Share your dilemmas and get honest opinions from other Mumsnetters.

AIBU not to want DSD to come to dinner on my day off ?

233 replies

Glitterbaba · 02/10/2022 20:34

Feel awful saying this and know I’ll get some flack .

I have a DSD who I love . She is sassy and fun and comes over Friday nights and most weekends . She is getting older so doesn’t come as much .

I work 4 - 10 hour days so I can have one day off in the week with DS 10 months.

DSD wants to come for dinner on my day off. This means she will arrive at 3pm and then stay until 10pm. My DH will be at work but he works from home. He finishes around 4.45pm.

I feel so bad but I wish she would come on a day: days when I’m at work ( I get home at 6.30) . This Way I could just chill on my day off. DSD is lovely but I’d love to just be able to have a date night with DH that night or slop around .

I know DH will say - make sure your back by 3.30pm as DSD will be here by 3 . Itwill be me entertaining ! We have a good bond and we usually watch films/ cook together and have fun . But I feel it is me that entertains .

Like most teenagers , DSD controls tv, demands a certain dinner and will want full attention to show us dances and hold court about school.

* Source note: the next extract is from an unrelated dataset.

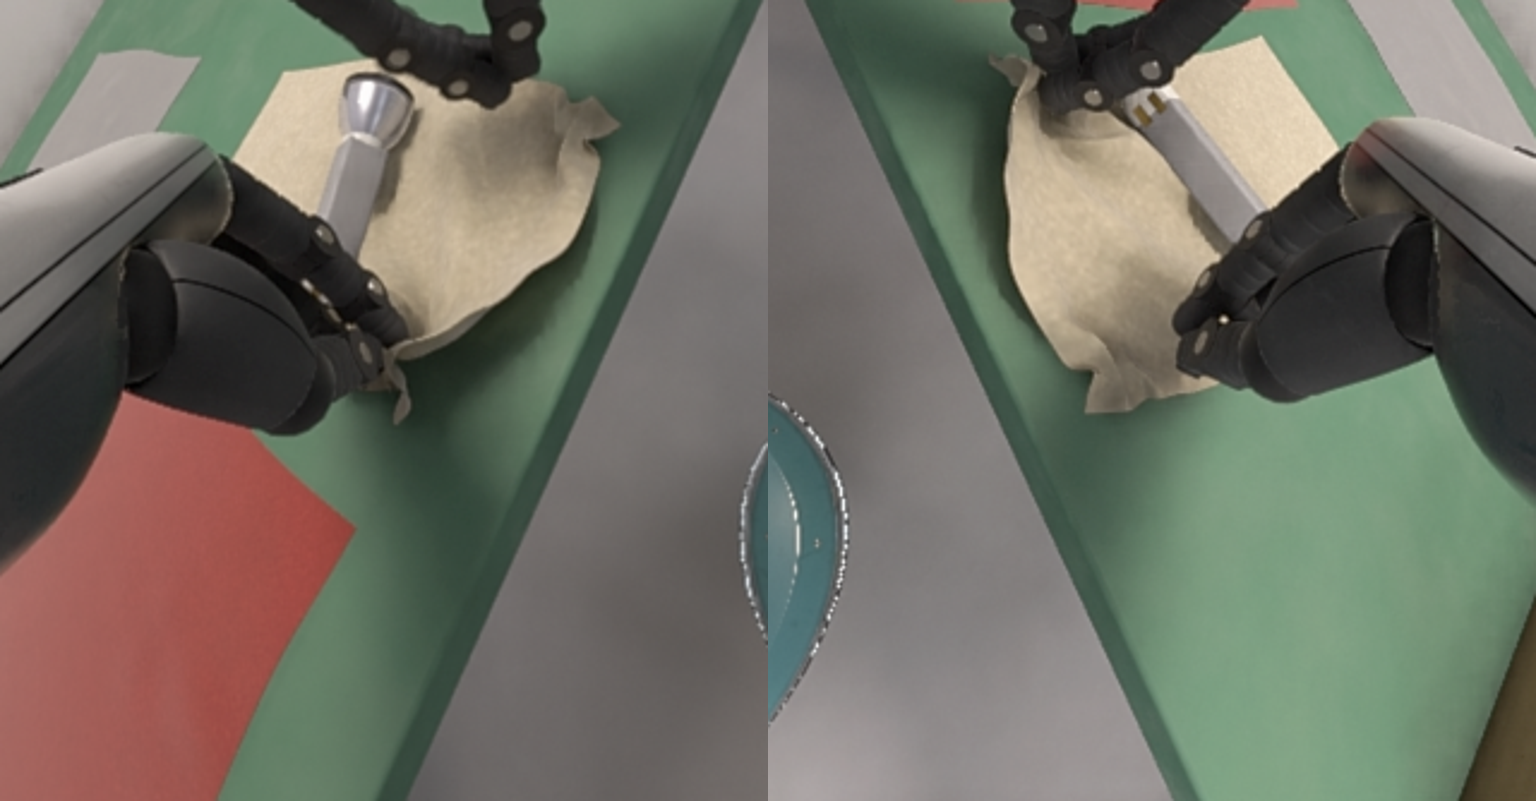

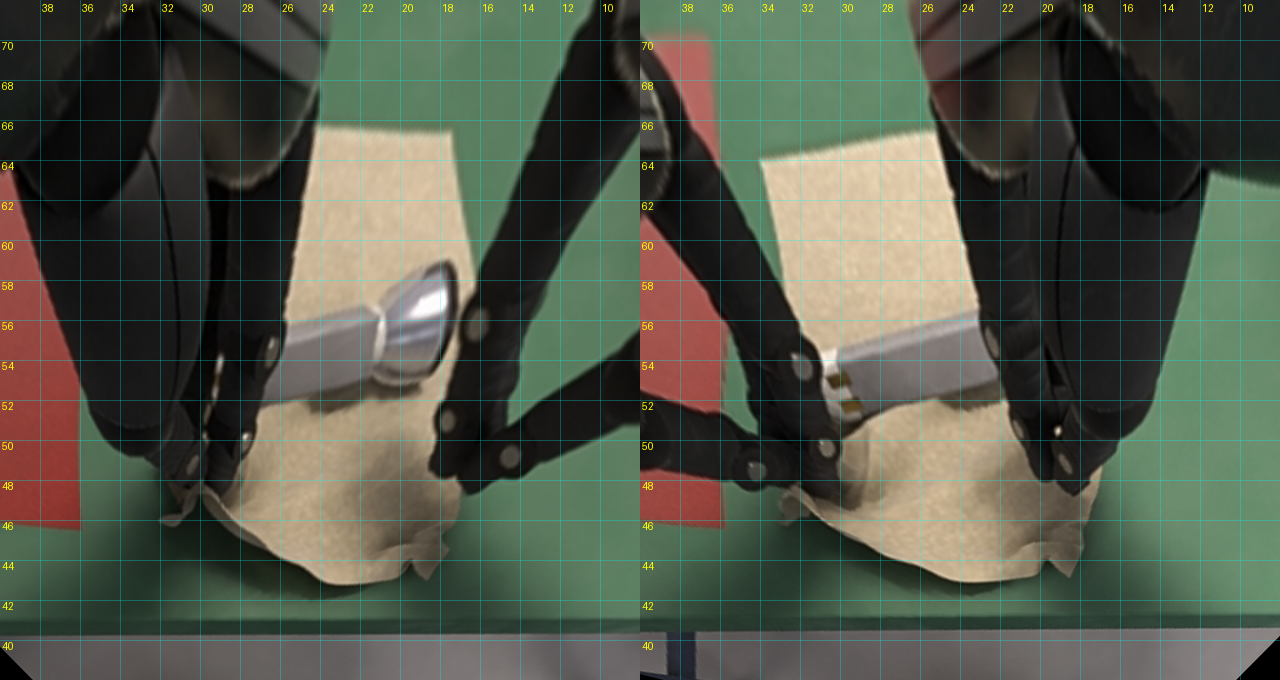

I feel so bad but I just would rather have no one come over on my day off ! We had DSD over today and it was great . It’s not that I don’t love her but as I said- I’d rather she came on an eve I had work so I could keep my one day off chilled .

AIBU????

OP posts:
WhatsitWiggle · 02/10/2022 23:11

Where does she live the other days? Why is the arrangement EVERY weekend - why isn't her other guardian looking after her some weekends? I'm getting the impression she doesn't get much attention at her other home either.

Her Dad really needs to step up here. He doesn't have to "get" the stuff she's into, he just has to show interest - that means watching the inane TikTok videos (agree a time limit!), asking about her day, involving her.

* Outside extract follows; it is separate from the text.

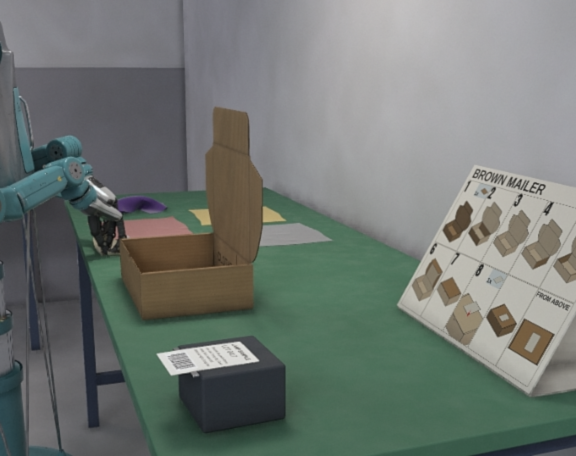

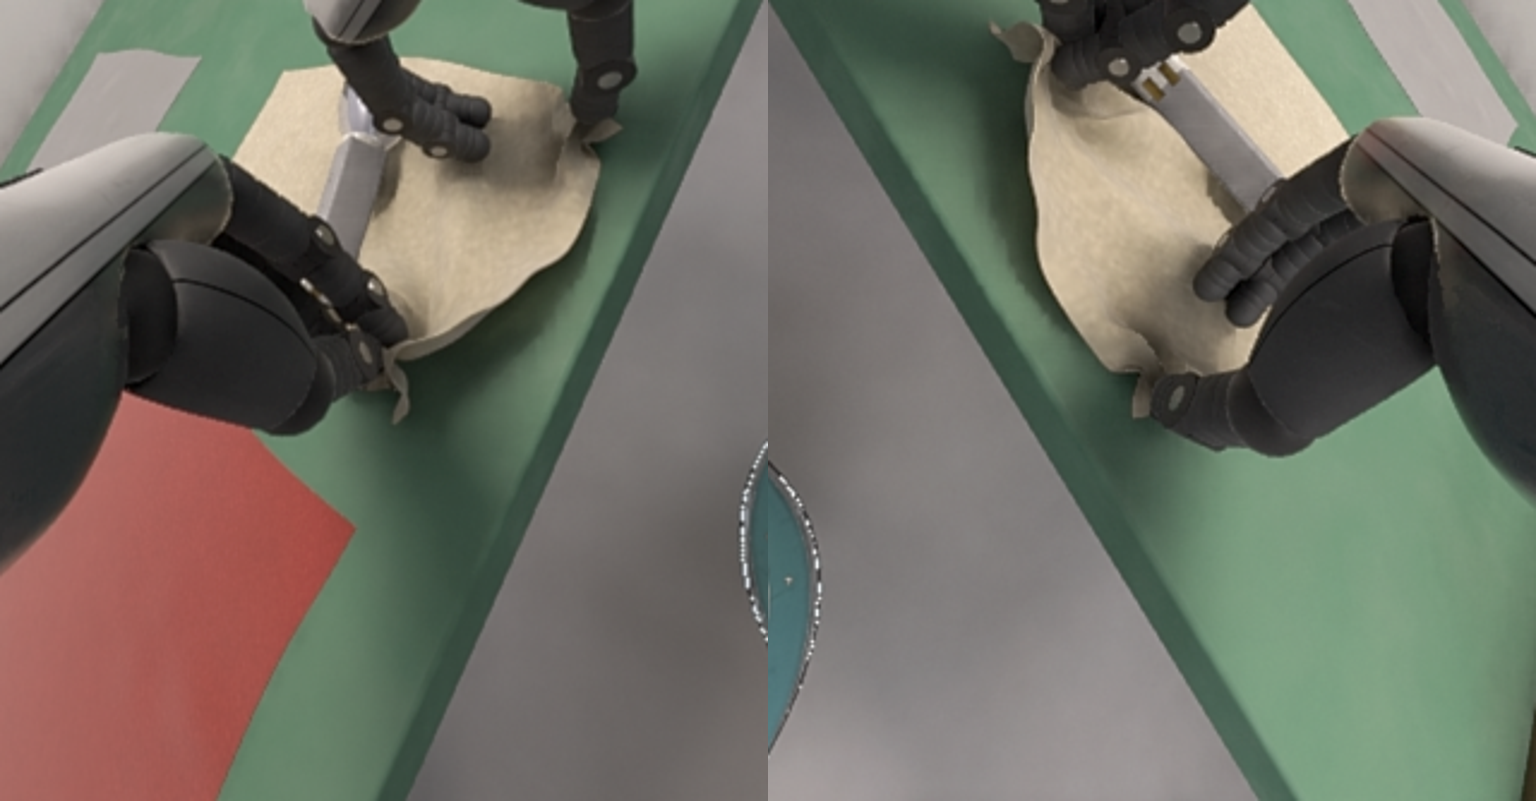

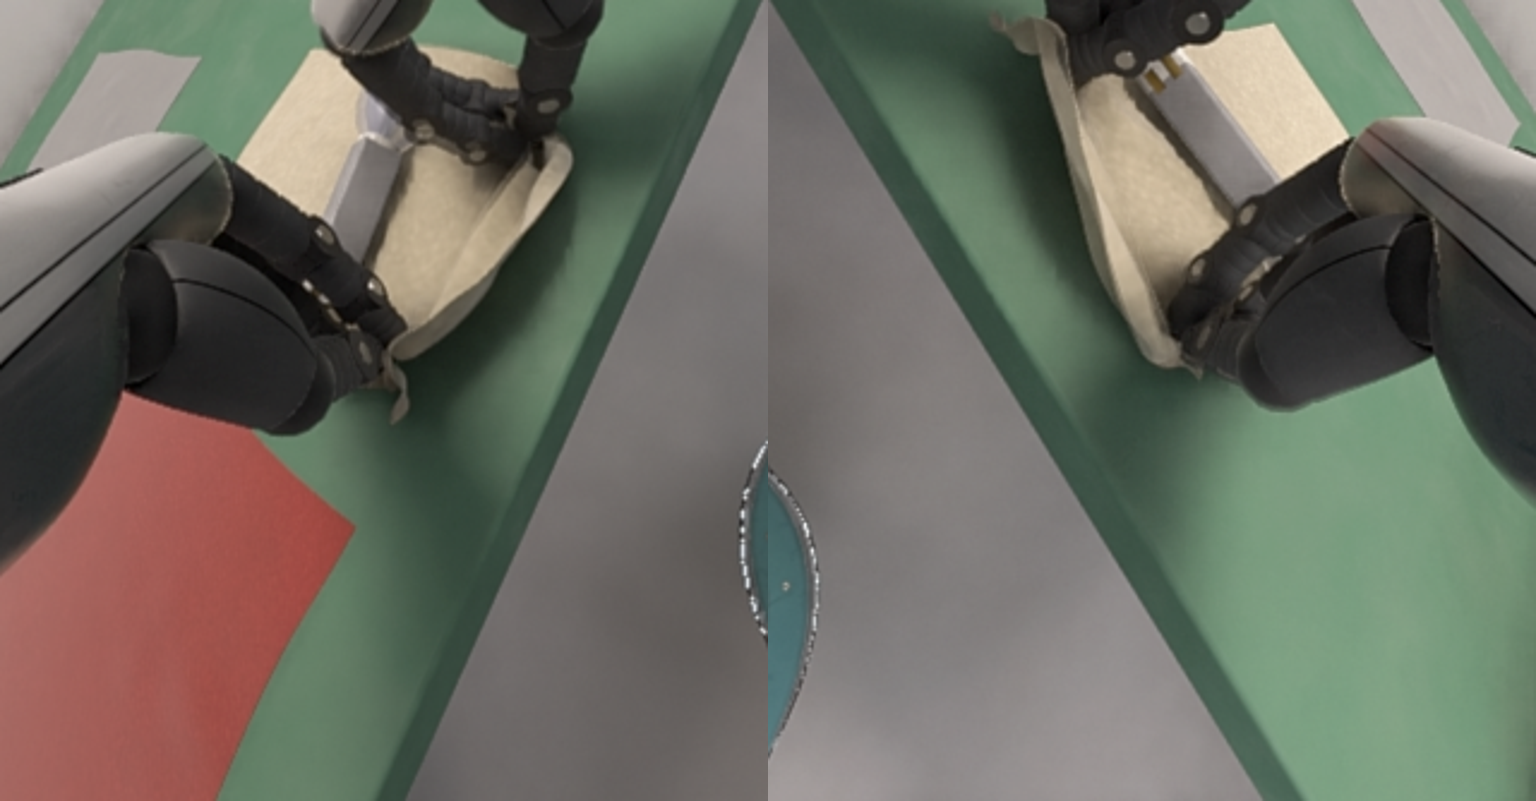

Can she be involved with the cooking and cleaning? I don't have a stepchild but am a single parent to a 14yo and DD knows that if she helps out, I have more time available for her, plus it's helping her learn life skills.

Watchthesunrise · 02/10/2022 23:13

Btw when you have a walking child - which will happen in the next two months - you're not going to have a 'day off' at all. And you might be glad to have a teen to watch the baby. They're full on!

Watchthesunrise · 02/10/2022 23:13

Teach her to cook.

Foronenightonly22 · 02/10/2022 23:16

Glitterbaba · 02/10/2022 21:13

She plans to come every Wednesday which is my day off. She is wanting to do this as she will want to hang out with me all afternoon. She doesn’t really bother with her dad . That’s why she doesn’t want to come when I’m Out until 6.30.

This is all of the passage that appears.